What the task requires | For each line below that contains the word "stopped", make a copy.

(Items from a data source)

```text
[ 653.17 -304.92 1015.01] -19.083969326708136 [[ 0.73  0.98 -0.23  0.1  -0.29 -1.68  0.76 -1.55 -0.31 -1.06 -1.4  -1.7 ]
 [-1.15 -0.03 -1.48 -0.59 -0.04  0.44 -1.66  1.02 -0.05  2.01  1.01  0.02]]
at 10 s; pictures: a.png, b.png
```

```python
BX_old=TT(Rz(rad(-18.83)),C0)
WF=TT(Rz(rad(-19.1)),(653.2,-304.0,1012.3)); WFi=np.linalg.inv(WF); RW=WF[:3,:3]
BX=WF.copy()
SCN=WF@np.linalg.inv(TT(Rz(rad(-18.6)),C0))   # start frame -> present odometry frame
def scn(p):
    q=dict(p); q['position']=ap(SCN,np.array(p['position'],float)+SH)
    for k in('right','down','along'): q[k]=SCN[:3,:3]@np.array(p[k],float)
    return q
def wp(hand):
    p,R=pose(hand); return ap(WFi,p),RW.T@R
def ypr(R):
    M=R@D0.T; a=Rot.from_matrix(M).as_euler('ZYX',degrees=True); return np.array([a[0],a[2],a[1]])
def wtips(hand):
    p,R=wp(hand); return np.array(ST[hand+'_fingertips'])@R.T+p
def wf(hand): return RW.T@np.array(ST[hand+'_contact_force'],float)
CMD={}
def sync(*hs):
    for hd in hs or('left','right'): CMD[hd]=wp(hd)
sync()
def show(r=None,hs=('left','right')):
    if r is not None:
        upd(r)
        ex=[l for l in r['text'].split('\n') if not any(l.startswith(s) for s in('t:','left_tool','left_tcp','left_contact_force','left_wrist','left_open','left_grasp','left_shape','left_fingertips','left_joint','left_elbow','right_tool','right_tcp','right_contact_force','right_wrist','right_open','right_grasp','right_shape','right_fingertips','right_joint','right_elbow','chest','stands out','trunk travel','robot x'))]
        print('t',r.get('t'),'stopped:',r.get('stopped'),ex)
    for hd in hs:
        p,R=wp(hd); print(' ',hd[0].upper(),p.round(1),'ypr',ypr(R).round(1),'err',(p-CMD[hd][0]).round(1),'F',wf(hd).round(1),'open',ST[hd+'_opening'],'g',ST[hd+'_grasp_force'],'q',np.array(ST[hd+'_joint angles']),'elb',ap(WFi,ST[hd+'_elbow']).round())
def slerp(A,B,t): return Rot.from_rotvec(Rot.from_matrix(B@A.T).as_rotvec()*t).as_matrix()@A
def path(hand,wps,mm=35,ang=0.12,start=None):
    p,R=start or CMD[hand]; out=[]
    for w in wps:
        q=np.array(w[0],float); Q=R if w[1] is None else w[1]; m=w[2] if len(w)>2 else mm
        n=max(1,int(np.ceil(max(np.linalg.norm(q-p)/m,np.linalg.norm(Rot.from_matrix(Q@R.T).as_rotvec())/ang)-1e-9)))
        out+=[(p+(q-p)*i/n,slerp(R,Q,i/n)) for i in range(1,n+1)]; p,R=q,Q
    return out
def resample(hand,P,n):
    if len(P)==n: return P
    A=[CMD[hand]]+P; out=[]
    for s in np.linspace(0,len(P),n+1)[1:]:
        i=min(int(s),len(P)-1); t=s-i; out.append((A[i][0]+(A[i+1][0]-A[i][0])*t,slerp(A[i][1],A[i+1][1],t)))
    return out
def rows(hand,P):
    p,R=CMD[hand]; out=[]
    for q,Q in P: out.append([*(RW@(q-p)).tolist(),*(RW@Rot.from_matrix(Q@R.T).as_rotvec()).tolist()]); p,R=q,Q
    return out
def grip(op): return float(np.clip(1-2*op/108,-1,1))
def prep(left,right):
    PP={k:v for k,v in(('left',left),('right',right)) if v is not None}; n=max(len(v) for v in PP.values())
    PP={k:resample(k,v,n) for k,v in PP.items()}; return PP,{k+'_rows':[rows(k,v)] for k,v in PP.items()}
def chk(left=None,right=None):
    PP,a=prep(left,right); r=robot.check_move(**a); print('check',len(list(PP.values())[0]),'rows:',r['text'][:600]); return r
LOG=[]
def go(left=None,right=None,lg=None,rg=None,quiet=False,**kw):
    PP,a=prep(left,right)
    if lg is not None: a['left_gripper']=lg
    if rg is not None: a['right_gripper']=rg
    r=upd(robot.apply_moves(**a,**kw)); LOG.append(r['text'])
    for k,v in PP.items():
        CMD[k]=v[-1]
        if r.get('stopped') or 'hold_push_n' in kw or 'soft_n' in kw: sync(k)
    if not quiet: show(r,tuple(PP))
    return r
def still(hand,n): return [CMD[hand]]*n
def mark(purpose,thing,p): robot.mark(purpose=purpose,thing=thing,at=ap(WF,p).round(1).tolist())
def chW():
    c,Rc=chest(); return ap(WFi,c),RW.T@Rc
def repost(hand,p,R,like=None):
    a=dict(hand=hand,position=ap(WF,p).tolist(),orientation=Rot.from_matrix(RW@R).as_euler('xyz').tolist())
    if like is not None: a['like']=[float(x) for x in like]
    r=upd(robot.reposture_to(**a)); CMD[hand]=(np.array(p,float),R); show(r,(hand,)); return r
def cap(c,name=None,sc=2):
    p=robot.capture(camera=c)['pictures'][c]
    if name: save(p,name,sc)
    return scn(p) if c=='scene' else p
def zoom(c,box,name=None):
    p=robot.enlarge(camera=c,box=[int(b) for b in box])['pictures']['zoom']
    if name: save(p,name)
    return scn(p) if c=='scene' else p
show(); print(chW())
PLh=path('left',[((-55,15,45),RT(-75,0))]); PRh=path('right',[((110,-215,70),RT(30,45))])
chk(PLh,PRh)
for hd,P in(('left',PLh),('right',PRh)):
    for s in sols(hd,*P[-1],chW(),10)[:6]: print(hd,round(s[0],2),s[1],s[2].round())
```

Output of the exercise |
        print('t',r.get('t'),'stopped:',r.get('stopped'),ex)
        if r.get('stopped') or 'hold_push_n' in kw or 'soft_n' in kw: sync(k)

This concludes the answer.